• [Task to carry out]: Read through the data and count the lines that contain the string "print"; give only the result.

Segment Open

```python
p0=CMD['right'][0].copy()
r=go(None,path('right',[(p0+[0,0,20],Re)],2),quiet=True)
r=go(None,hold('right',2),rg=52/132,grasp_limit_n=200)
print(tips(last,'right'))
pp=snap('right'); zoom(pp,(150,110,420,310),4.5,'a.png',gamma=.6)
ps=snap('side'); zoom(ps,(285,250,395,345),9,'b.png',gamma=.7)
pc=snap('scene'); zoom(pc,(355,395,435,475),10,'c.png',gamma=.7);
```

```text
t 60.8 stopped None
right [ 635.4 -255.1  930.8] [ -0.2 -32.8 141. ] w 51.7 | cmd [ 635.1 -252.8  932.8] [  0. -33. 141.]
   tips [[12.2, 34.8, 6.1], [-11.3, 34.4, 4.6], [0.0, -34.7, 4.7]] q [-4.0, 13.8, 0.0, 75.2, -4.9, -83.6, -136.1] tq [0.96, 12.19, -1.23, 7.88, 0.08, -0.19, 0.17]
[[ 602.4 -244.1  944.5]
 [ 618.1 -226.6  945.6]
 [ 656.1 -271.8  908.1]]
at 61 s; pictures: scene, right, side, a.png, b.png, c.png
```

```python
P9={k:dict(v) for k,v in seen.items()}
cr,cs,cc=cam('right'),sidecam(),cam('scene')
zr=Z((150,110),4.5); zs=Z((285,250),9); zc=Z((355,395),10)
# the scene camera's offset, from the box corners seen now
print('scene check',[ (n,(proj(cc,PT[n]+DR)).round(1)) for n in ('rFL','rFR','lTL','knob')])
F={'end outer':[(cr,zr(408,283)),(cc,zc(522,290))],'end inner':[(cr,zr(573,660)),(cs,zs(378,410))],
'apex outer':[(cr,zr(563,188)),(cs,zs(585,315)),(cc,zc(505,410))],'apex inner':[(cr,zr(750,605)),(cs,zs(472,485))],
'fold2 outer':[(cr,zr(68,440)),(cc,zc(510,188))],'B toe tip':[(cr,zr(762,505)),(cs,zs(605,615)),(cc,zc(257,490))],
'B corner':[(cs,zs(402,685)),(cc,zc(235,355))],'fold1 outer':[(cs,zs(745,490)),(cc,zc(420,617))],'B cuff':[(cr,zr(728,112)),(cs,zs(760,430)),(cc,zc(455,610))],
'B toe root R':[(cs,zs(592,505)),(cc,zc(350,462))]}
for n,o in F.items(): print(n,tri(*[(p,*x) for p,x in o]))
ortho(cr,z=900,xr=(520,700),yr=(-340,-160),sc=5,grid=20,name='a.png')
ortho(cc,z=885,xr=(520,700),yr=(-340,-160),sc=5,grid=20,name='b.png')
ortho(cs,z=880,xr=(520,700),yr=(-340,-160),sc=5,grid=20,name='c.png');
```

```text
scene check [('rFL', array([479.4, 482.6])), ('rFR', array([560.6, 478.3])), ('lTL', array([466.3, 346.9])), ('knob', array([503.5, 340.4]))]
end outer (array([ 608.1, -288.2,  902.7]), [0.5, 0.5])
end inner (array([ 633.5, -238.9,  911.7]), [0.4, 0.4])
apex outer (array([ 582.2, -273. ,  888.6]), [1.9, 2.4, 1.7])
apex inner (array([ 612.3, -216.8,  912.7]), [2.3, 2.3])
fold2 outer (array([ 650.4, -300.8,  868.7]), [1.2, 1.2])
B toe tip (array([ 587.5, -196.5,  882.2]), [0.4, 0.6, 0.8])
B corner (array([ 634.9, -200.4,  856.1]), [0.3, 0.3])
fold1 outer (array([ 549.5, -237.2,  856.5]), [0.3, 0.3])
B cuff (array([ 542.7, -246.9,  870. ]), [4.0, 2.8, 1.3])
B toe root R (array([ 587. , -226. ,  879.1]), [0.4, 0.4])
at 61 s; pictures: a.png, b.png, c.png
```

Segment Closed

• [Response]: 3